None of that is relevant to the article. It’s about HHS data being queried to give ICE probable addresses. What you’re doing is indistinguishable from whataboutism.

I don’t think that’s your intent. But we have an actual abuse of public data at hand here. Going on a tangent about dragnet surveillance is off topic and misleading.

I don't think the two topics are separable. This is a specific case of the general trend.

  • > don't think the two topics are separable. This is a specific case of the general trend

    They are and should be separable. DHS hoovering up government data is orthogonal to private data collection. They could become related. But they aren’t, and muddling a hypothetical problem with a clear, present and actual one is a good way to normalize the latter.

    • The should be separable, but they are not. Data collected privately absorbed by the government is a serious problem, even anonymized data can be de-anonymized if you can put more than one database next to each other.

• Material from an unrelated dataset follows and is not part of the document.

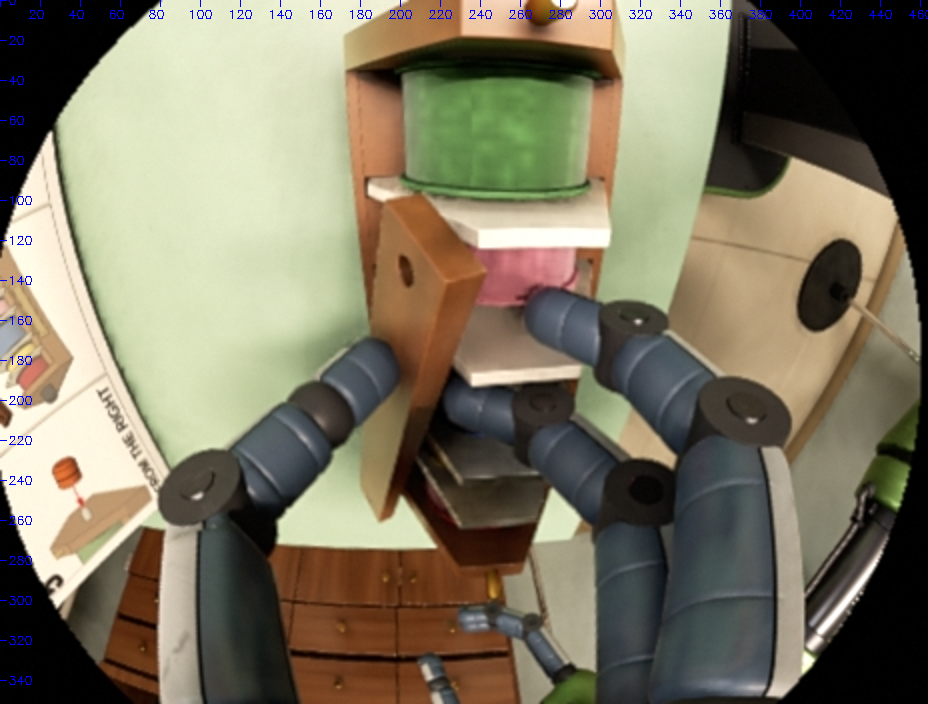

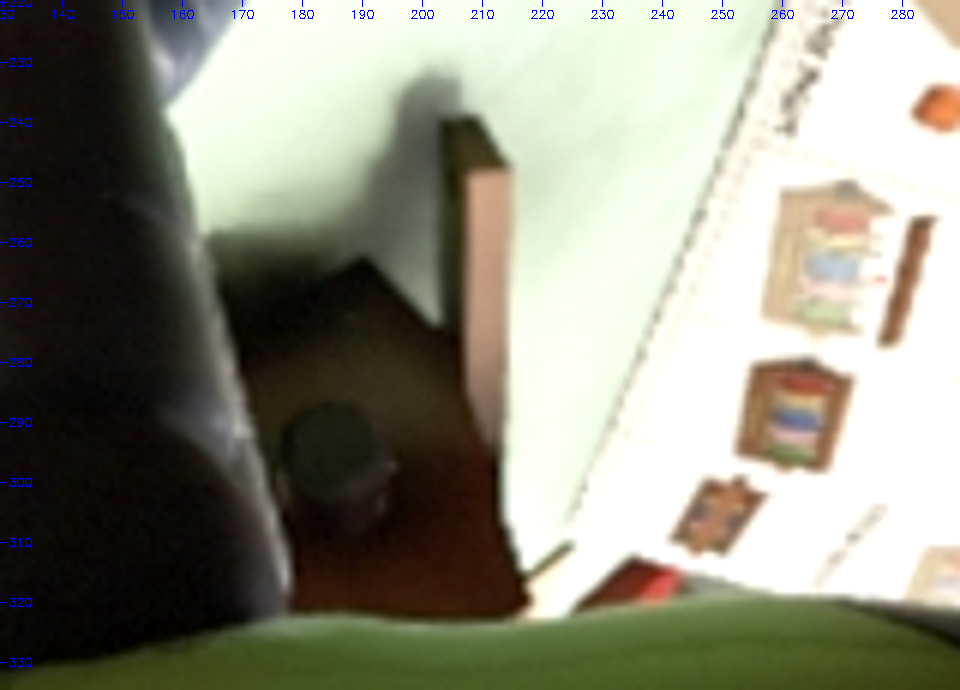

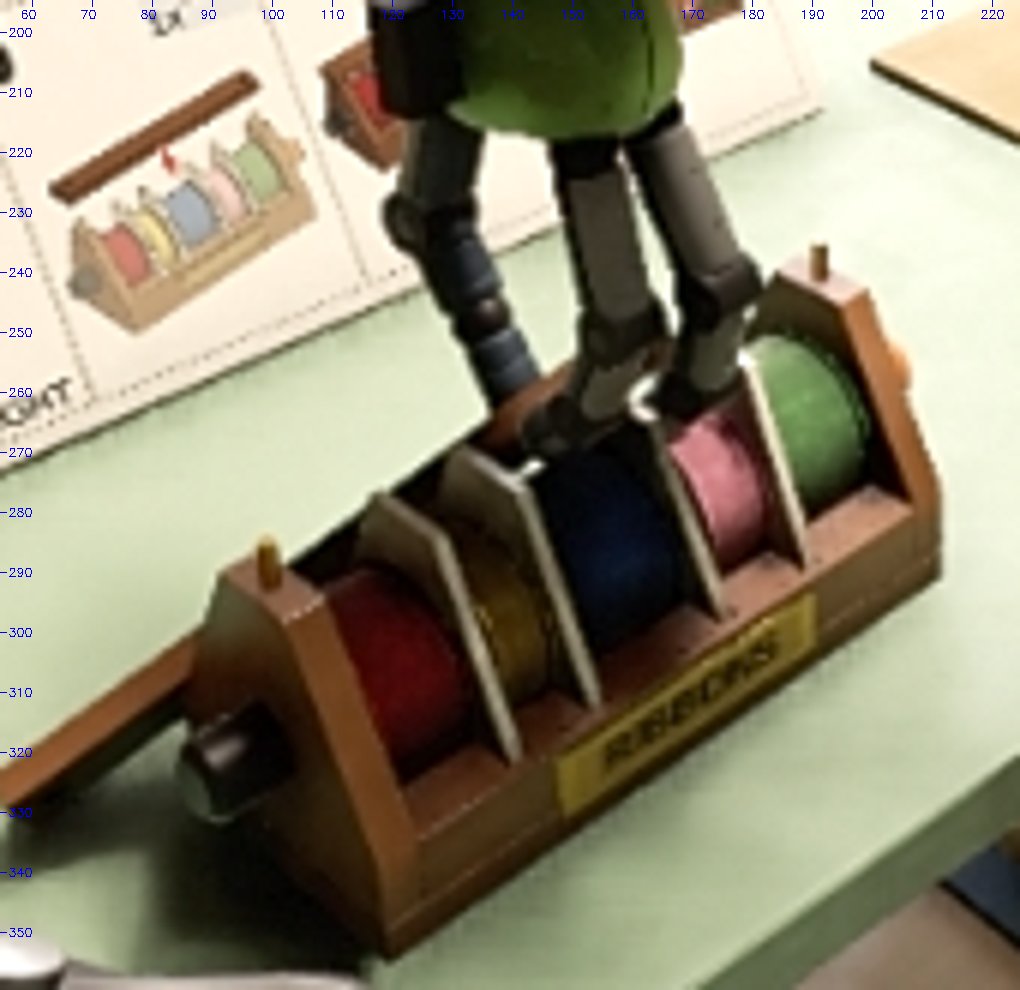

This allows for far more insights than any single database could give you and this is a real danger.

      Keep in mind that DOGE made off with a huge stash of data, which combined with other data, such as voter registration data, twitter messages (public and private) and other such datastores could become an extremely efficient tool in messing with elections. The whole system is predicated on that being hard and so we trust the outcome of elections but with todays tools in the hands of the large US companies currently in cahoots with the Trump administration this is childs play.